KH. Ali Maksum adalah putra pertama dari perkawinan KH. Ma'shum bin KH. Ahmad Abdul Karim dengan Nyai. HJ. Nuriyah binti KH. Muhammad Zein Lasem Jawa Tengah. KH. Ali Maksum lahir pada tanggal 2 Maret 1915 di DS. Soditan Lasem Kab. Rembang. Di tengah gencarnya kaum pembaharu (modernis) melancarkan serangan terhadap keberadaan pondok pesantren sebagai lembaga pendidikan Islam tradisional yang di pandang menghambat kebebasan berijtihad, mengembangkan pemikiran.

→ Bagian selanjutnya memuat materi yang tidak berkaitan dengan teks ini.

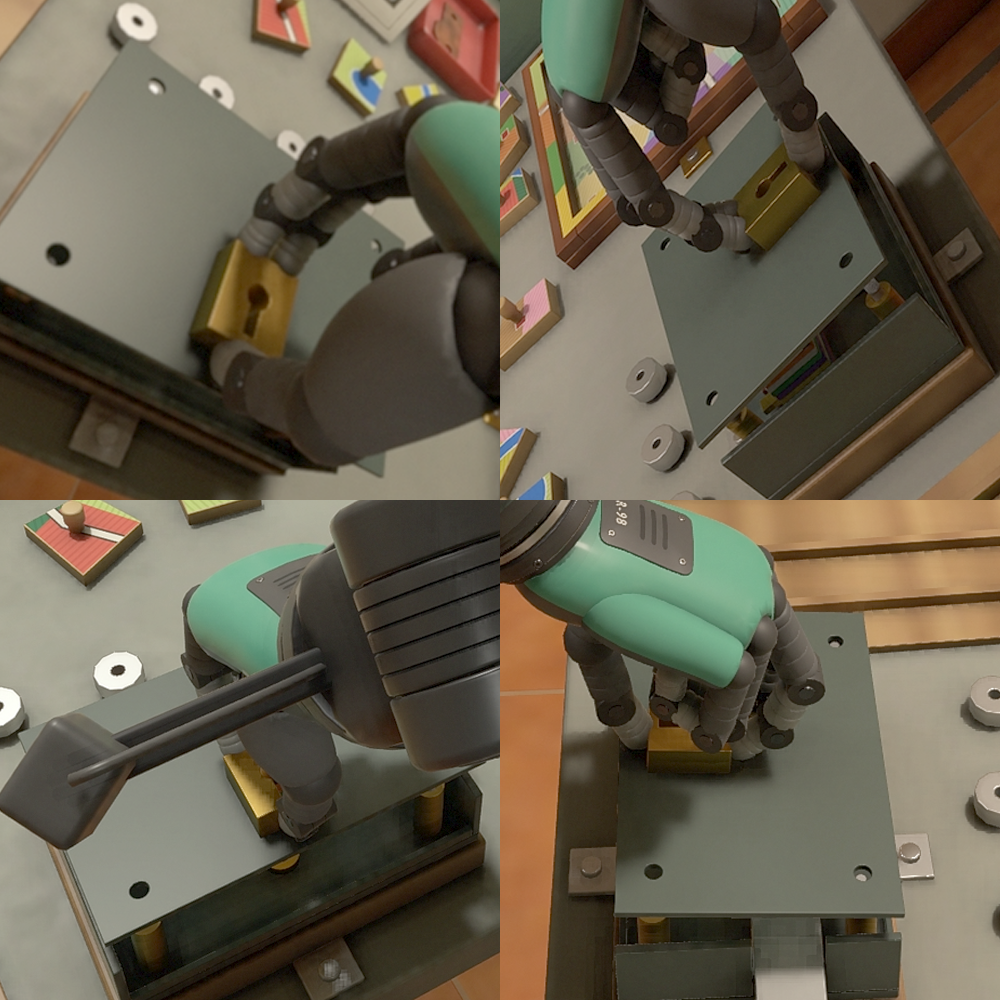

KH. Ali Maksum masih keturunan ulama' yang bernama Sayid Abdurrahman (Pangeran Kusumo bm Pangeran Ngalogo (Pangeran Muhammad Syihabuddin Sambu Digdadiningrat/ Mbah Sambu) dari garis keturunan ini banyak melahirkan anak keluarga pesantren yang tersebar di daerah Jawa Tengah dan Jawa Timur. Nasab KH. Ali Maksum dari jalur ayah keatas sampai kepada baginda nabi Muhammad saw. Silsilahnya sebagai berikut:
- KH. Ali Maksum (Krapyak) beliau putra:
- KH. Ma'shum (Lasem) beliau putra:
- Mbah Ahmad beliau putra:
- Abdul Karim beliau putra:
- Mbah Zaid (lurah Ngemplak) beliau putra: Sayid Jarum beliau putra:
- Sayid Muzahid (pereng) beliau putra: Sunan Sunongko beliau putra:
- Sunan Jejeruk (Mbah Jeruk) beliau putra: Abdurrohman (Sultan Minangkabau) beliau putra:
- Ainul Yaqin (Sunan Giri) beliau putra: Maulana Ishaq beliau putra:
- Maulana Ibrahim beliau putra: Jamaluddin beliau putra:
- Ahmad Shah beliau putra:
- Abdul Khan beliau putra:
- Abdul Malik beliau putra:
- Alwi beliau putra:
- Ali beliau putra:
- Muhammad beliau putra:
- Alwi beliau putra:
- Muhammad beliau putra:
- Alwi beliau putra:
- Ubaidillah beliau putra:
- Ahmad Muhajir beliau putra:
- Isa Annaqib beliau putra:
- Muhammad An Naqib beliau putra:
- Ali Al Uraidhi beliau putra:
- Ja'far Ash Shodiq beliau putra:
- Muhammad Al Baqir beliau putra:
- Ali Zainal Abidin beliau putra:
- Sayid Husain beliau putra:
- Sayidah Fatimah beliau putri:
- Baginda Nabi Muhammad SAW.
Keluarga KH. Ali Maksum sejak dahulu, Zaman para kakeknya sampai zamannya merupakan keluarga besar yang kehidupan sehari-hari tidak lepas dari nilai-nilai agama. Sang Ayah KH. Ma'shum Ahmad (di kenal Mbah Ma'shum) adalah Pendiri pesantren Al Hidayah dj Ds. Soditan, Lasem, Kab. Rembang. Sejak kecil Kyai Ali belajar dan terdidik di bawah pengawasan sang ayah sendiri, Yang mana saat itu menjadi salah satu pusat rujukan para santri di berbagai daerah. Lebih-lebih dalam pengajaran kitab A1 Fiyyah Ibni Malik beliau di ajar ayahnya kitab Ibnu Aqil (fan ilmu di bidang N ahwu, Shorof) Balaghoh. Dan kitab Jam'ul Jawami'. Sang ayah berharap kelak anaknya Ali menjadi sosok yang alim lebih-lebih dalam fan Fiqih. Sehingga sang ayah mengajarkan Ali kecil setiap harinya dengan kitab-kitab fiqih. Namun kecendrungan Ali kecil lebih senang mempelajari kitab-kitab Nahwu dan Shorof. Kemudian Kyai Ali muda belajar di beberapa pesantren di antaranya:
Pendidikan
- a. Pesantren di daerah Pekalongan.
Setelah Ali kecil di didik secara di siplin oleh sang ayah KH. Ma'shum Ahmad kemudian beliau belajar di pesantren yang berada di daerah Pekalongan Jawa Tengah di bawah asuhan KH. Amir.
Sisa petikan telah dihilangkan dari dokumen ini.